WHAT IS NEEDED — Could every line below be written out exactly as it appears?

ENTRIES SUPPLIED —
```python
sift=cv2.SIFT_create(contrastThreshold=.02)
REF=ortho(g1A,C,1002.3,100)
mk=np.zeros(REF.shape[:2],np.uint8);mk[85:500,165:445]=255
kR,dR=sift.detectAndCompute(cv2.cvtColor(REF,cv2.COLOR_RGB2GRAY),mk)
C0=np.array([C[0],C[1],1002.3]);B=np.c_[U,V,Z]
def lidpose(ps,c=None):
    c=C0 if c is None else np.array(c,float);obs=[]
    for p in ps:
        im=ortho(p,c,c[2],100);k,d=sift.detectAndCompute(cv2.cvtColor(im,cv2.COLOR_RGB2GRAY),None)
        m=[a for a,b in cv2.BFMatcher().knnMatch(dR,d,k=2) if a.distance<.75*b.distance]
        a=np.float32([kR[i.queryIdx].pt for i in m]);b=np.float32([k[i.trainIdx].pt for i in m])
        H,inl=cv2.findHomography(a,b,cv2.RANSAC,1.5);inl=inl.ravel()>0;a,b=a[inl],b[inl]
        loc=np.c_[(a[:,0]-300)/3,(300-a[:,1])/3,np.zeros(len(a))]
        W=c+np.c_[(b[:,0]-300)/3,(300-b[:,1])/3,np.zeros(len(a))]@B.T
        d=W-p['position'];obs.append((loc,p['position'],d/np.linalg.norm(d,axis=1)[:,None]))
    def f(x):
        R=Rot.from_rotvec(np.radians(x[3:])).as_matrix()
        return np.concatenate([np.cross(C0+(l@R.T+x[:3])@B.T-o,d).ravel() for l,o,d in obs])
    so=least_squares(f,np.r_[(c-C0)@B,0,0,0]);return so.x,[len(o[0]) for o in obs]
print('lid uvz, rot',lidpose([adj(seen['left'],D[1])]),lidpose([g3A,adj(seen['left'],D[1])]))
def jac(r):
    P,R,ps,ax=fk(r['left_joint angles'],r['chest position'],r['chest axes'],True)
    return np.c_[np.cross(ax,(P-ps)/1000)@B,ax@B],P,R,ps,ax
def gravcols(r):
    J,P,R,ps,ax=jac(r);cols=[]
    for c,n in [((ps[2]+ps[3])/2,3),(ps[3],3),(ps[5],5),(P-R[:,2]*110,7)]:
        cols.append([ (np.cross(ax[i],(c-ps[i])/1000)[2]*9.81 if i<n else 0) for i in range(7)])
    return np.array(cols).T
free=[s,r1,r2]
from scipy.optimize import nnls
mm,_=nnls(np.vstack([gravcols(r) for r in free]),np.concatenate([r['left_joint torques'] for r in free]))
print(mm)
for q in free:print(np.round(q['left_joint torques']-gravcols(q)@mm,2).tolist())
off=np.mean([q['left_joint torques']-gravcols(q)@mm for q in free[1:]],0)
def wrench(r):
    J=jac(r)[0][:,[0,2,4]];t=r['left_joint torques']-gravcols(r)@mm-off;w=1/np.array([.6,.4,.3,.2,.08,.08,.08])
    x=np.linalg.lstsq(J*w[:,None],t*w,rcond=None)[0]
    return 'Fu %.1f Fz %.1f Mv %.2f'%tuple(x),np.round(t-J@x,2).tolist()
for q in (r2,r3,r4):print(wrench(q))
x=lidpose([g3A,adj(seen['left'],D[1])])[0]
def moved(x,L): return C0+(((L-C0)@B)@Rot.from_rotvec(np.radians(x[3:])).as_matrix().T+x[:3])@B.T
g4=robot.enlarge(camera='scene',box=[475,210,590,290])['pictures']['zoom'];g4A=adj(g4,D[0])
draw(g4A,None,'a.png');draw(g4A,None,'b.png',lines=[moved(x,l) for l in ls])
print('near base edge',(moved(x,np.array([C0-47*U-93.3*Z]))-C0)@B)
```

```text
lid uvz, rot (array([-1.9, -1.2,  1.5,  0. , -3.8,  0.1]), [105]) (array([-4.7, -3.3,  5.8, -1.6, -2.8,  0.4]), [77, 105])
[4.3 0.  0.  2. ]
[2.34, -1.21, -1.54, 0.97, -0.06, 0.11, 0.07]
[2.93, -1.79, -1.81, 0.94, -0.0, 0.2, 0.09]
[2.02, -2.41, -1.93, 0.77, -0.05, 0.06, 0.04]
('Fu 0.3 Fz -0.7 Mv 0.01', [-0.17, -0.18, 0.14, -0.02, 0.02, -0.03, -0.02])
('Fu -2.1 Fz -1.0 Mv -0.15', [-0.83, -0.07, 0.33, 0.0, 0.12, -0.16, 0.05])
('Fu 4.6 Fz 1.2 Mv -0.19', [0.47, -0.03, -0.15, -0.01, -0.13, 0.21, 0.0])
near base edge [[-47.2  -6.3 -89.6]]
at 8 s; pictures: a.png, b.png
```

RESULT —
```python
sift=cv2.SIFT_create(contrastThreshold=.02)
REF=ortho(g1A,C,1002.3,100)
mk=np.zeros(REF.shape[:2],np.uint8);mk[85:500,165:445]=255
kR,dR=sift.detectAndCompute(cv2.cvtColor(REF,cv2.COLOR_RGB2GRAY),mk)
C0=np.array([C[0],C[1],1002.3]);B=np.c_[U,V,Z]
def lidpose(ps,c=None):
    c=C0 if c is None else np.array(c,float);obs=[]
    for p in ps:
        im=ortho(p,c,c[2],100);k,d=sift.detectAndCompute(cv2.cvtColor(im,cv2.COLOR_RGB2GRAY),None)
        m=[a for a,b in cv2.BFMatcher().knnMatch(dR,d,k=2) if a.distance<.75*b.distance]
        a=np.float32([kR[i.queryIdx].pt for i in m]);b=np.float32([k[i.trainIdx].pt for i in m])
        H,inl=cv2.findHomography(a,b,cv2.RANSAC,1.5);inl=inl.ravel()>0;a,b=a[inl],b[inl]
        loc=np.c_[(a[:,0]-300)/3,(300-a[:,1])/3,np.zeros(len(a))]
        W=c+np.c_[(b[:,0]-300)/3,(300-b[:,1])/3,np.zeros(len(a))]@B.T
        d=W-p['position'];obs.append((loc,p['position'],d/np.linalg.norm(d,axis=1)[:,None]))
    def f(x):
        R=Rot.from_rotvec(np.radians(x[3:])).as_matrix()
        return np.concatenate([np.cross(C0+(l@R.T+x[:3])@B.T-o,d).ravel() for l,o,d in obs])
    so=least_squares(f,np.r_[(c-C0)@B,0,0,0]);return so.x,[len(o[0]) for o in obs]
print('lid uvz, rot',lidpose([adj(seen['left'],D[1])]),lidpose([g3A,adj(seen['left'],D[1])]))
def jac(r):
    P,R,ps,ax=fk(r['left_joint angles'],r['chest position'],r['chest axes'],True)
    return np.c_[np.cross(ax,(P-ps)/1000)@B,ax@B],P,R,ps,ax
def gravcols(r):
    J,P,R,ps,ax=jac(r);cols=[]
    for c,n in [((ps[2]+ps[3])/2,3),(ps[3],3),(ps[5],5),(P-R[:,2]*110,7)]:
        cols.append([ (np.cross(ax[i],(c-ps[i])/1000)[2]*9.81 if i<n else 0) for i in range(7)])
    return np.array(cols).T
free=[s,r1,r2]
from scipy.optimize import nnls
mm,_=nnls(np.vstack([gravcols(r) for r in free]),np.concatenate([r['left_joint torques'] for r in free]))
print(mm)
for q in free:print(np.round(q['left_joint torques']-gravcols(q)@mm,2).tolist())
off=np.mean([q['left_joint torques']-gravcols(q)@mm for q in free[1:]],0)
def wrench(r):
    J=jac(r)[0][:,[0,2,4]];t=r['left_joint torques']-gravcols(r)@mm-off;w=1/np.array([.6,.4,.3,.2,.08,.08,.08])
    x=np.linalg.lstsq(J*w[:,None],t*w,rcond=None)[0]
    return 'Fu %.1f Fz %.1f Mv %.2f'%tuple(x),np.round(t-J@x,2).tolist()
for q in (r2,r3,r4):print(wrench(q))
x=lidpose([g3A,adj(seen['left'],D[1])])[0]
def moved(x,L): return C0+(((L-C0)@B)@Rot.from_rotvec(np.radians(x[3:])).as_matrix().T+x[:3])@B.T
g4=robot.enlarge(camera='scene',box=[475,210,590,290])['pictures']['zoom'];g4A=adj(g4,D[0])
draw(g4A,None,'a.png');draw(g4A,None,'b.png',lines=[moved(x,l) for l in ls])
print('near base edge',(moved(x,np.array([C0-47*U-93.3*Z]))-C0)@B)
```

```text
lid uvz, rot (array([-1.9, -1.2,  1.5,  0. , -3.8,  0.1]), [105]) (array([-4.7, -3.3,  5.8, -1.6, -2.8,  0.4]), [77, 105])
[4.3 0.  0.  2. ]
[2.34, -1.21, -1.54, 0.97, -0.06, 0.11, 0.07]
[2.93, -1.79, -1.81, 0.94, -0.0, 0.2, 0.09]
[2.02, -2.41, -1.93, 0.77, -0.05, 0.06, 0.04]
('Fu 0.3 Fz -0.7 Mv 0.01', [-0.17, -0.18, 0.14, -0.02, 0.02, -0.03, -0.02])
('Fu -2.1 Fz -1.0 Mv -0.15', [-0.83, -0.07, 0.33, 0.0, 0.12, -0.16, 0.05])
('Fu 4.6 Fz 1.2 Mv -0.19', [0.47, -0.03, -0.15, -0.01, -0.13, 0.21, 0.0])
near base edge [[-47.2  -6.3 -89.6]]
at 8 s; pictures: a.png, b.png
```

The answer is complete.